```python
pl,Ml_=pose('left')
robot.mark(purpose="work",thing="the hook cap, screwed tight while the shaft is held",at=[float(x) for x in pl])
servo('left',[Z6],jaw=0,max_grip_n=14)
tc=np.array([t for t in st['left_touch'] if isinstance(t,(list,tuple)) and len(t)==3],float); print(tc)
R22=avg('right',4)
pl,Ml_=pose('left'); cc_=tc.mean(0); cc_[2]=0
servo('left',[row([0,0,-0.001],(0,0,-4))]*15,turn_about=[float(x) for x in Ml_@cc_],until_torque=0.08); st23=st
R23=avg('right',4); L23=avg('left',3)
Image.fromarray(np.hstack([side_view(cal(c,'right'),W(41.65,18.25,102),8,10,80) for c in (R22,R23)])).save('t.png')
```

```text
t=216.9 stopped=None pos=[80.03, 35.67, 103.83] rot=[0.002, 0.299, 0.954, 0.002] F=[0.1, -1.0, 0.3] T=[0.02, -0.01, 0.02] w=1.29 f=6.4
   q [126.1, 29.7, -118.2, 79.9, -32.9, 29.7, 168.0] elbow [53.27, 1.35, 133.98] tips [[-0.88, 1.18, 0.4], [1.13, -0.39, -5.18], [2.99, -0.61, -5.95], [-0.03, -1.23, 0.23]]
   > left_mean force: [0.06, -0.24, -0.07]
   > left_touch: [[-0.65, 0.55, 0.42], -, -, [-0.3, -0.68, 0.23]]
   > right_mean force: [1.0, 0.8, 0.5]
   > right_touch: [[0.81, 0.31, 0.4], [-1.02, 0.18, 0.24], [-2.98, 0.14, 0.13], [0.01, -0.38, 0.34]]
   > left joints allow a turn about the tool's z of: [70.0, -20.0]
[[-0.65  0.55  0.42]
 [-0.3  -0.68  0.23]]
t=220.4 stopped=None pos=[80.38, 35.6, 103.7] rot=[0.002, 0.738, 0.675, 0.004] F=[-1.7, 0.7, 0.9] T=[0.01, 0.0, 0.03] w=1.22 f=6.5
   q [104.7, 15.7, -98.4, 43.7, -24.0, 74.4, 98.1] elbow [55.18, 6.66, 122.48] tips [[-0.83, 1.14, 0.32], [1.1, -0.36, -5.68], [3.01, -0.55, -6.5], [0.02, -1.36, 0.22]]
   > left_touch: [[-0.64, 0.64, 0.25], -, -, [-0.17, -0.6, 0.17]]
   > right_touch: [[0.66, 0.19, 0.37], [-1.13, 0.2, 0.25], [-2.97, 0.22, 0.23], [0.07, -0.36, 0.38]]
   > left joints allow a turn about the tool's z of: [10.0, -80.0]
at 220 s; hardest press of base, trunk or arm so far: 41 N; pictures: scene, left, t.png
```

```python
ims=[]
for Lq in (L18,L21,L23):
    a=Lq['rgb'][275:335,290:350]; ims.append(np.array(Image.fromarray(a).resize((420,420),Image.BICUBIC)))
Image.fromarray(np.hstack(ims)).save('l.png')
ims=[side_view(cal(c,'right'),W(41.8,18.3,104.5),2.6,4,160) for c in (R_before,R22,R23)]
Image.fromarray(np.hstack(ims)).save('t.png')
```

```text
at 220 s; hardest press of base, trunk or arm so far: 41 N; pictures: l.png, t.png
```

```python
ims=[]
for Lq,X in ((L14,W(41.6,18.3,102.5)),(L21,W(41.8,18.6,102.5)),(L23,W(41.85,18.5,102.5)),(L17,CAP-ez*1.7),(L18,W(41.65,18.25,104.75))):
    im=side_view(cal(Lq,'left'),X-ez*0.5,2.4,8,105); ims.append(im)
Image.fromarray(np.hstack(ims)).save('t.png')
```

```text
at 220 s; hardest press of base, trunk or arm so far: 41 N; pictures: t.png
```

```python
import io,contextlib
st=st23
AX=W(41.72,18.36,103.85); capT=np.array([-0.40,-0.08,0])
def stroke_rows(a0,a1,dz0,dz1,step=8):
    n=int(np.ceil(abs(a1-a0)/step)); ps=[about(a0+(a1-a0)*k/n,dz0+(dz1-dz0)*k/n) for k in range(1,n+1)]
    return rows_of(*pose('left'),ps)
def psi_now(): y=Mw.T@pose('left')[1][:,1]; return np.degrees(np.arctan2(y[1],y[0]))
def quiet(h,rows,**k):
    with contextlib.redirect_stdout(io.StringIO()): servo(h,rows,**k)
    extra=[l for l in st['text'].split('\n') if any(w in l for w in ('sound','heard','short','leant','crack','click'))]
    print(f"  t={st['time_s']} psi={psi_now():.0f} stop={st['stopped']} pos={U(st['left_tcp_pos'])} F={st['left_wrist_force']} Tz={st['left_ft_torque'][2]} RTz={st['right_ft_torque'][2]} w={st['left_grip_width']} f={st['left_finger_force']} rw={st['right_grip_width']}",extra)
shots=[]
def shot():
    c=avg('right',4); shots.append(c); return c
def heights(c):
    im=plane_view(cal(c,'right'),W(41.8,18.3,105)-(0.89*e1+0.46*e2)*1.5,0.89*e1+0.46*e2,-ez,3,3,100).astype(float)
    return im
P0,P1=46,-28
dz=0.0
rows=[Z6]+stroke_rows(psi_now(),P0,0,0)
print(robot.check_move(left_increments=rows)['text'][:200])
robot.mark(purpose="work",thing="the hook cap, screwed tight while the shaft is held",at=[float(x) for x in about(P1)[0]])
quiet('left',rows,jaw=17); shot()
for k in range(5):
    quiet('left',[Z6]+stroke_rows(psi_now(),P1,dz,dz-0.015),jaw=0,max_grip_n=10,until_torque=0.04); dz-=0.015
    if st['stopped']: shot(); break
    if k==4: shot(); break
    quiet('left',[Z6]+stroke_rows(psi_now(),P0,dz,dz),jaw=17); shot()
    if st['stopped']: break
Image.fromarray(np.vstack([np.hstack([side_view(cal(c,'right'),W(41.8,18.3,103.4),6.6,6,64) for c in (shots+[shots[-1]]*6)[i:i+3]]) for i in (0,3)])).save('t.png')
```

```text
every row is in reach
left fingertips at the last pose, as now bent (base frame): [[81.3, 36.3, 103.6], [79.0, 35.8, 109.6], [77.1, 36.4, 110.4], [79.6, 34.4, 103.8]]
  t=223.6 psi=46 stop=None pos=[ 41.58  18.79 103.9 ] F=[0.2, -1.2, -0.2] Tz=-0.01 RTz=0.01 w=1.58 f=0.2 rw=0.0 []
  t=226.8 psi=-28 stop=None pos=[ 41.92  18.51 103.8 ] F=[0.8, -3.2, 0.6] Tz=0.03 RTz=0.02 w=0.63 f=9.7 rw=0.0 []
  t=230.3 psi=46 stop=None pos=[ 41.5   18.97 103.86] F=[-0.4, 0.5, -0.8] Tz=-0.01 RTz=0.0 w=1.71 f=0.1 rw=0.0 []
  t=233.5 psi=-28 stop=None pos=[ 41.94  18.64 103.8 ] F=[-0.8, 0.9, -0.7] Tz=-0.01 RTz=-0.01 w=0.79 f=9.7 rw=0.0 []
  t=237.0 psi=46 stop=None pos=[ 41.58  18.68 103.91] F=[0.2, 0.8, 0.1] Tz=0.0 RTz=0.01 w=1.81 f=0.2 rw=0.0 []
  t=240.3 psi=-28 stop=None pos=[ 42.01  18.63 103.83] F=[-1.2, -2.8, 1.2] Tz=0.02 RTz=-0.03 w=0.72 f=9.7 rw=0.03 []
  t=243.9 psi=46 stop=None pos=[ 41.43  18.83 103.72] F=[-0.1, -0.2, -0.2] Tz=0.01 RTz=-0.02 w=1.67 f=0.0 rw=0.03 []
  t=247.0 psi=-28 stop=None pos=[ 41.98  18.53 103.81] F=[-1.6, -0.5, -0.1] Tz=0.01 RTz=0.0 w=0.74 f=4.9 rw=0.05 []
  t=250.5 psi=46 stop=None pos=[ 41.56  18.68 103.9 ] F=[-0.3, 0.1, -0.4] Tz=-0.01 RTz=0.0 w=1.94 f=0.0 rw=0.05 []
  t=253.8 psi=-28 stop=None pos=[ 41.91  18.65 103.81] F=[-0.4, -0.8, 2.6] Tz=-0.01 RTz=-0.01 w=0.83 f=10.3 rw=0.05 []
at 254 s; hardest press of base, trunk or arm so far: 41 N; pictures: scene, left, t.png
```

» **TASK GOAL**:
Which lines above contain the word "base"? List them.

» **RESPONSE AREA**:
at 220 s; hardest press of base, trunk or arm so far: 41 N; pictures: scene, left, t.png
at 220 s; hardest press of base, trunk or arm so far: 41 N; pictures: l.png, t.png
at 220 s; hardest press of base, trunk or arm so far: 41 N; pictures: t.png
left fingertips at the last pose, as now bent (base frame): [[81.3, 36.3, 103.6], [79.0, 35.8, 109.6], [77.1, 36.4, 110.4], [79.6, 34.4, 103.8]]
at 254 s; hardest press of base, trunk or arm so far: 41 N; pictures: scene, left, t.png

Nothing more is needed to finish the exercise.